Como servidoras/es de lo público tenemos que transmitir la idea a las personas con las que trabajamos, que lo público es suyo, nuestro, no del político o política de turno, que como ciudadana/o tiene derecho a recibir una atención especializada, atenta, respetuosa,… y a que, si no se le puede dar respuesta a su demanda, entender el motivo y qué otras acciones puede llevar a cabo para garantizar sus derechos. Desde el Trabajo Social se pueden articular respuestas colectivas que hagan tambalear los cimientos de un sistema insostenible, pero no puede ser cuestión de buena suerte, no puede depender de la voluntad de quien se implica trabajando hasta las seis de la tarde cuando su horario termina a las tres. Muchos casos son urgentes, las personas nos necesitan a pleno rendimiento y creatividad,… pero, qué ocurrirá cuando colapsemos, cuando nuestra vocación y compromiso no sea valorada y seamos remplazadas/os por otras/os que también colapsarán si se implican. No podemos seguir haciendo el juego al sistema, no podemos permanecer impasibles mirando para otro lado. Hay que frenar, hay que analizar y diagnosticar lo que ocurre y proponer alternativas, que pasan por el incremento de personal, cierto, pero también por otro modelo de hacer política social, por optimizar recursos, por flexibilizar requisitos, por primar las fundamentaciones técnicas frente a lo inamovible y el “no se puede”. Urgen cambios, urgen revoluciones,… Los servicios sociales y de salud mental están cada vez más saturados, o apuntalamos bien estos sistemas o preparémonos para bailar la última sinfonía del Titanic.

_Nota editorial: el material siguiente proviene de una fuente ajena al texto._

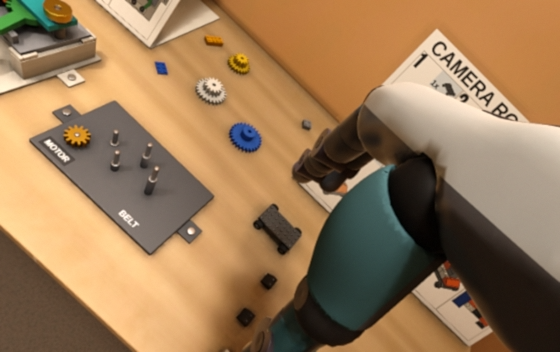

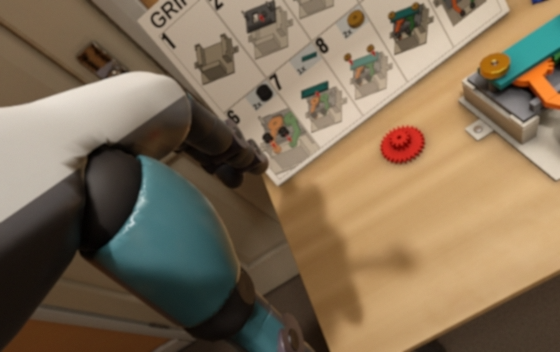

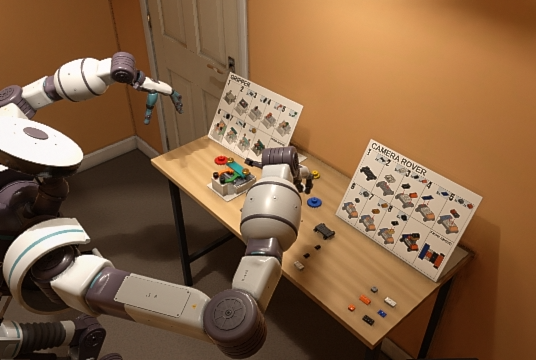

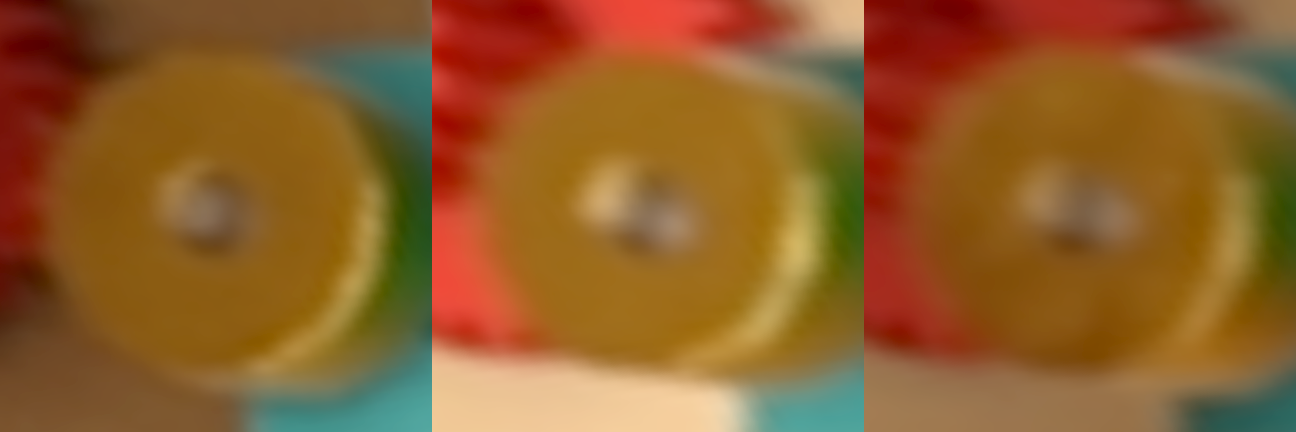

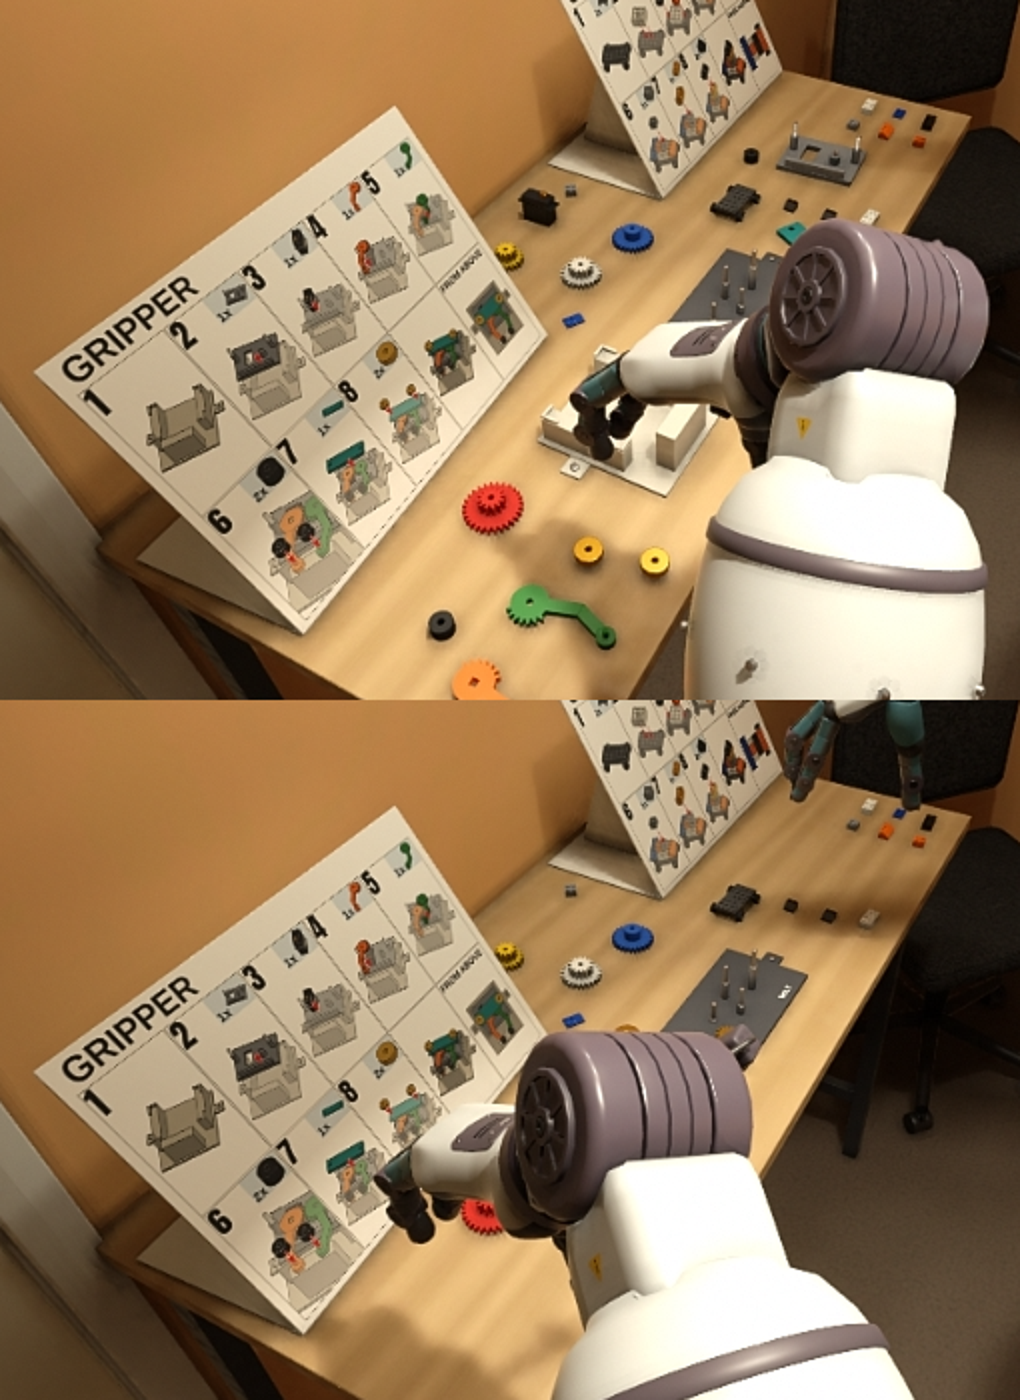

Algunas pistas para esa revolución: organización colectiva, aprovechar los Colegios Profesionales como espacio de interlocución con las administraciones para plantear nuestras demandas, documentar las fallas del sistema y hacerlas llegar al Diputado del Común, responsables políticos, sindicatos,… Somos técnicas/os, hagamos informes, hagamos denuncias mediáticas, tengamos más presencia en los medios de comunicación y redes sociales. Salgamos a las calles, visibilicemos las luchas, sumémonos a las huelgas,… Ninguna revolución se ha logrado desde el sofá y es ahora o nunca. Necesitamos que las prioridades políticas garanticen derechos, que el dinero que viene de Europa se invierta en sostenibilidad, en empleo, en prevención, en reforzar lo público (Servicios Sociales, Sanidad y Educación, sistemas clave). Tenemos que hacer ese otro mundo posible, feminista, con justicia social, democracia y garantía del cumplimiento de los Derechos Humanos. Porque no es cuestión de suerte, es cuestión de organización y activismo consciente. Es cuestión de hacer, de verdad, Trabajo Social.
Nota: Dedico este post a todas aquellas trabajadoras/es sociales que nos iluminan el camino, que en las situaciones más duras profesionalmente nos alientan, nos sostienen y acompañan por esas sendas tortuosas, y especialmente, a mi querida Clara Bredy, por ser esa luz en mis últimas semanas.